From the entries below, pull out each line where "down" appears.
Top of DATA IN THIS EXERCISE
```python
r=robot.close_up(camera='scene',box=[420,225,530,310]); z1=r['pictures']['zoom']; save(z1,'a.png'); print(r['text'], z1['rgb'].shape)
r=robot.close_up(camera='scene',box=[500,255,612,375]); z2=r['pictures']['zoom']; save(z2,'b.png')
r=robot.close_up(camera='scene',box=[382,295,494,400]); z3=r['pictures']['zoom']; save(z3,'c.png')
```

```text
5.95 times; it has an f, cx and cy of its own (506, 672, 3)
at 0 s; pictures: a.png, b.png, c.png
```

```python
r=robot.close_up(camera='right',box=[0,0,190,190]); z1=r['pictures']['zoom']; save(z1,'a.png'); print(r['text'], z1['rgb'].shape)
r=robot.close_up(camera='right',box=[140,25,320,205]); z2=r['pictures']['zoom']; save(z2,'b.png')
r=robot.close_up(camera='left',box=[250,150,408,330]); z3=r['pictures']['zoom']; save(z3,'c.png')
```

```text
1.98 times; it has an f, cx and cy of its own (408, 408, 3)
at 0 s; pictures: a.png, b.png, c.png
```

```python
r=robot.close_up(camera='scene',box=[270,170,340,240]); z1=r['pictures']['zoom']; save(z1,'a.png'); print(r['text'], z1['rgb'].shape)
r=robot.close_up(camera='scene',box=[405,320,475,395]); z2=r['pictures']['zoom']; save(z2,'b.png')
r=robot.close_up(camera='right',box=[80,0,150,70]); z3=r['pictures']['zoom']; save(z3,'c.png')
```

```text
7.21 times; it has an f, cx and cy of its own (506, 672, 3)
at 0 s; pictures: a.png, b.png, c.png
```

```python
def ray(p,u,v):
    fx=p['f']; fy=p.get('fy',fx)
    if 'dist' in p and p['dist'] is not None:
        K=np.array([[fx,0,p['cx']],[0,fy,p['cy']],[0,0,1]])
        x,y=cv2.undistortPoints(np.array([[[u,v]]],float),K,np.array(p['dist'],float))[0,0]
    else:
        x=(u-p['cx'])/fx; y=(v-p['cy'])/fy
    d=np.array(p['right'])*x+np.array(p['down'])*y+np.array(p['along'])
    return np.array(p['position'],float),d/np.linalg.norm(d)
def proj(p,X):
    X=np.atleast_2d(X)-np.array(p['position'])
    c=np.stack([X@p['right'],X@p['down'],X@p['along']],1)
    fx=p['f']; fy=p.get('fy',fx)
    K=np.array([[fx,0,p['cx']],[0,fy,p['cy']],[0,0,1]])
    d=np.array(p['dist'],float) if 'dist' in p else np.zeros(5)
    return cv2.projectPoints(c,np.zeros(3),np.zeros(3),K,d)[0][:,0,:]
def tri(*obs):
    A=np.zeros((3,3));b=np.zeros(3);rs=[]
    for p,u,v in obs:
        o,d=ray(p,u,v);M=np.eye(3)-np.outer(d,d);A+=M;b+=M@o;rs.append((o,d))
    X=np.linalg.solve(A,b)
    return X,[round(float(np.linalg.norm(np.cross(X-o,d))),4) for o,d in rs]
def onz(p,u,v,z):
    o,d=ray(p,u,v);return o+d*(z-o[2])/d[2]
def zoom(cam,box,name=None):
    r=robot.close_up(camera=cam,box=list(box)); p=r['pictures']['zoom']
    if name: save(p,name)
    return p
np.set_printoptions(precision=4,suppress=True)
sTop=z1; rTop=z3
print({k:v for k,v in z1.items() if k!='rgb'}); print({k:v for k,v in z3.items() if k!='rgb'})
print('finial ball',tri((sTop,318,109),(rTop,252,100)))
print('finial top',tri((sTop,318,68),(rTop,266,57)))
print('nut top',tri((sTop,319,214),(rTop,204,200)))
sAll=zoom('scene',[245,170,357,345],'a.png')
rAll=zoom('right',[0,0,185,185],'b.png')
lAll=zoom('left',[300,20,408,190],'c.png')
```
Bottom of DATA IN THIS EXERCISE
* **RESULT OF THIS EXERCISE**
    d=np.array(p['right'])*x+np.array(p['down'])*y+np.array(p['along'])
    c=np.stack([X@p['right'],X@p['down'],X@p['along']],1)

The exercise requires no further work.